Bianca regards me with cold contempt. Even though I’m rooting for Elle, I can’t help thinking that Bianca looks more queenly, more regal. I can’t picture Elle sitting on the throne, holding a scepter, giving orders.

Pierre groans, his shoulders slumped. “And I thought you had improved, Miss Katriona! Even when you are at your worst, you never fall on the floor.”

If I didn’t have a mission to visit the palace, I’d tear off the train and throw it at him. I don’t care about seeing the queen. But I have to.

So I get up, dust off my hands, and try again. Again and again. Pierre is fed up with me and banishes me to a room next door so he can see to Bianca’s dancing lessons. Obviously she shows a lot more promise than me.

Too eager to leave, I get stuck in the doorway. That stupid crinoline under my skirt wedges in the door frame. Pierre groans audibly. I have to turn around and adjust my position until I can safely pass through.

Once I shut the door, I sink on the floor (as far as the crinoline allows), my feet aching and my bum bruised and sore. I miss my family. I want to go home. I want to tear off this heavy fancy gown, slip into comfy sweatpants and a T-shirt, and curl up on the sofa with a book. Being a lady is tiring and frustrating, not to mention boring.

“Miss Katriona?”

Elle’s voice, soft and hesitant. I didn’t even hear her come in.

“Are you all right?” she whispers anxiously. “Where are Miss Bianca and Master Pierre?”

“They’ve eloped.”

At her gasp and look of sheer horror, I quickly amend, “I’m just kidding. They’re still in the main room. Bianca’s practicing her dancing.”

Elle looks visibly relieved. “What’s that word you said—kidding?”


“Forget about it,” I say, and quickly switch the subject. “Elle, can you do me a favor? Don’t tell anyone about my fading memory. I...” I search my mind for an explanation. “I don’t want to be sent to an asylum.”

Her hand flies to her mouth. “Miss Katriona! How could you possibly believe Madam would do that!”

“I know, she’s mother,” I say. It isn’t easy saying it. That woman looks nothing like Mom. “Anyway, can you please not tell the others? It’s only a bump on the head. Soon I’ll be back to normal.”

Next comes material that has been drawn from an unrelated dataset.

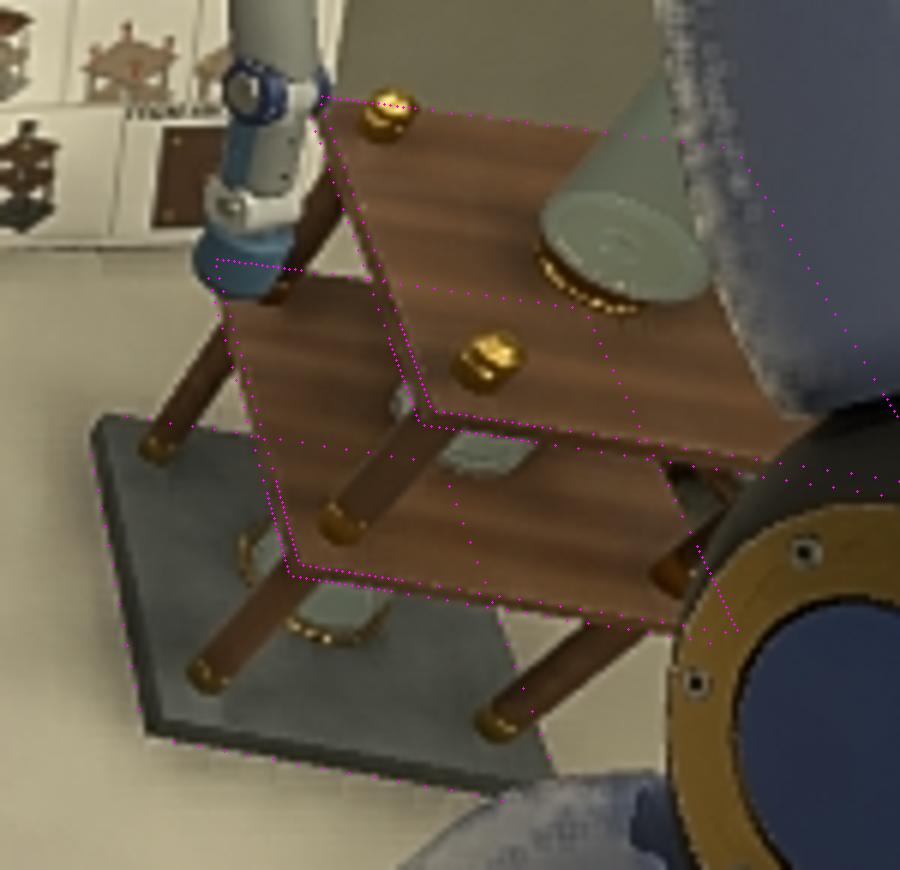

She looks a bit frightened, but nods. “I promise. It would be unfair if you had to suffer consequences because of that fall.”

“Yeah, losing my memory is bad enough.” I stand up. “Okay, so here’s my first question: why does Pierre insist that I must be presented to the queen? Did I do some honorable, worthy deed that merited it? Scratch that, Bianca’s also going. So what’s the deal with it anyway?”

“Why, it’s customary for young ladies to be presented when they’re of age. You are seventeen, so it’s about time. When you are presented, it’s an announcement that you are on the marriage market.”

Marriage! Geez, I’m barely surviving high school, let alone marriage.

Oh well. Whatever it takes to get to the palace. Once the prince agrees to throw the ball, the next on the list will be...

“Do you have a fairy—er—do you have a godmother, Elle?”

She gives me a blank look.


I should have seen this coming. If Elle knew she had a fairy godmother, she would have begged for help long ago and not let herself be trampled upon like a doormat.

I put both hands on my head. I can’t do this. The other stepsister is drop-dead gorgeous. The prince would have to be blind to pick Elle over Bianca. My only hope is that the fairy godmother, with her magic, can transform Elle into a more stunning person somehow. But where is the fairy godmother?

Damn. Where’s Google Search when you need it?

“Tell me more about this place,” I say finally. “This country, the monarchy, everything.”